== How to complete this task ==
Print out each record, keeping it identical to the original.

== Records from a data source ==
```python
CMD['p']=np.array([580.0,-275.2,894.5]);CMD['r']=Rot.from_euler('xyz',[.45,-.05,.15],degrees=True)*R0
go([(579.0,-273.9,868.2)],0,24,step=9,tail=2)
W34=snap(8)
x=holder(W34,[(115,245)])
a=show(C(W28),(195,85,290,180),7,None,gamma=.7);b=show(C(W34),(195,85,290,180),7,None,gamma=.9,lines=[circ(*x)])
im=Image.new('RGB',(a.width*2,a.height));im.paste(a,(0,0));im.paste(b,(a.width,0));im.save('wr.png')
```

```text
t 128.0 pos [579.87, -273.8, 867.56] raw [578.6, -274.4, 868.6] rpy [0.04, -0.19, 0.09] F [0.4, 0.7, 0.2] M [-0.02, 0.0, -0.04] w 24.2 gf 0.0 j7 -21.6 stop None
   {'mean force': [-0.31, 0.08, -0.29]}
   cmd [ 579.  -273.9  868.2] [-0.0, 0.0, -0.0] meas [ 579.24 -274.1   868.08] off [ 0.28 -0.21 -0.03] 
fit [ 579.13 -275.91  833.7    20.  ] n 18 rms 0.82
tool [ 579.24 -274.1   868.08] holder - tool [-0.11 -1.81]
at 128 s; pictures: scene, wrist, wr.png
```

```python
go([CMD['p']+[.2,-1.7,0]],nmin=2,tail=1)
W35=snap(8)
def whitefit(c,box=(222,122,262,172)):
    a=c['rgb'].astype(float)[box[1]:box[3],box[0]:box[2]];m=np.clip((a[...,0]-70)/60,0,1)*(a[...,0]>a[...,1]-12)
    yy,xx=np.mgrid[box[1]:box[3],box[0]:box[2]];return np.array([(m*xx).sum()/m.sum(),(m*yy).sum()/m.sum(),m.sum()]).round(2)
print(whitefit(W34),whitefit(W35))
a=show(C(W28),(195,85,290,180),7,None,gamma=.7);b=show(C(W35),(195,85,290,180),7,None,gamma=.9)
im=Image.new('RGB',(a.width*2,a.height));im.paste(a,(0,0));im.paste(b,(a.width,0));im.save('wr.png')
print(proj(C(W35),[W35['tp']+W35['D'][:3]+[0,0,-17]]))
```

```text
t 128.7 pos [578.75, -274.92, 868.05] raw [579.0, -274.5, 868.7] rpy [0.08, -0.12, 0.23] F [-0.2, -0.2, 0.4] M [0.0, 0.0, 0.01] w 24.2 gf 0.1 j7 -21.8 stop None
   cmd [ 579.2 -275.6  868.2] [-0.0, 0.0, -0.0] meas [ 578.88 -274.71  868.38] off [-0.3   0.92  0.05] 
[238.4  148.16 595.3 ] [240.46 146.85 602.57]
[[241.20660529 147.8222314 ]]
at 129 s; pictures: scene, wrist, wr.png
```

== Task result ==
```python
CMD['p']=np.array([580.0,-275.2,894.5]);CMD['r']=Rot.from_euler('xyz',[.45,-.05,.15],degrees=True)*R0
go([(579.0,-273.9,868.2)],0,24,step=9,tail=2)
W34=snap(8)
x=holder(W34,[(115,245)])
a=show(C(W28),(195,85,290,180),7,None,gamma=.7);b=show(C(W34),(195,85,290,180),7,None,gamma=.9,lines=[circ(*x)])
im=Image.new('RGB',(a.width*2,a.height));im.paste(a,(0,0));im.paste(b,(a.width,0));im.save('wr.png')
```

```text
t 128.0 pos [579.87, -273.8, 867.56] raw [578.6, -274.4, 868.6] rpy [0.04, -0.19, 0.09] F [0.4, 0.7, 0.2] M [-0.02, 0.0, -0.04] w 24.2 gf 0.0 j7 -21.6 stop None
   {'mean force': [-0.31, 0.08, -0.29]}
   cmd [ 579.  -273.9  868.2] [-0.0, 0.0, -0.0] meas [ 579.24 -274.1   868.08] off [ 0.28 -0.21 -0.03] 
fit [ 579.13 -275.91  833.7    20.  ] n 18 rms 0.82
tool [ 579.24 -274.1   868.08] holder - tool [-0.11 -1.81]
at 128 s; pictures: scene, wrist, wr.png
```

```python
go([CMD['p']+[.2,-1.7,0]],nmin=2,tail=1)
W35=snap(8)
def whitefit(c,box=(222,122,262,172)):
    a=c['rgb'].astype(float)[box[1]:box[3],box[0]:box[2]];m=np.clip((a[...,0]-70)/60,0,1)*(a[...,0]>a[...,1]-12)
    yy,xx=np.mgrid[box[1]:box[3],box[0]:box[2]];return np.array([(m*xx).sum()/m.sum(),(m*yy).sum()/m.sum(),m.sum()]).round(2)
print(whitefit(W34),whitefit(W35))
a=show(C(W28),(195,85,290,180),7,None,gamma=.7);b=show(C(W35),(195,85,290,180),7,None,gamma=.9)
im=Image.new('RGB',(a.width*2,a.height));im.paste(a,(0,0));im.paste(b,(a.width,0));im.save('wr.png')
print(proj(C(W35),[W35['tp']+W35['D'][:3]+[0,0,-17]]))
```

```text
t 128.7 pos [578.75, -274.92, 868.05] raw [579.0, -274.5, 868.7] rpy [0.08, -0.12, 0.23] F [-0.2, -0.2, 0.4] M [0.0, 0.0, 0.01] w 24.2 gf 0.1 j7 -21.8 stop None
   cmd [ 579.2 -275.6  868.2] [-0.0, 0.0, -0.0] meas [ 578.88 -274.71  868.38] off [-0.3   0.92  0.05] 
[238.4  148.16 595.3 ] [240.46 146.85 602.57]
[[241.20660529 147.8222314 ]]
at 129 s; pictures: scene, wrist, wr.png
```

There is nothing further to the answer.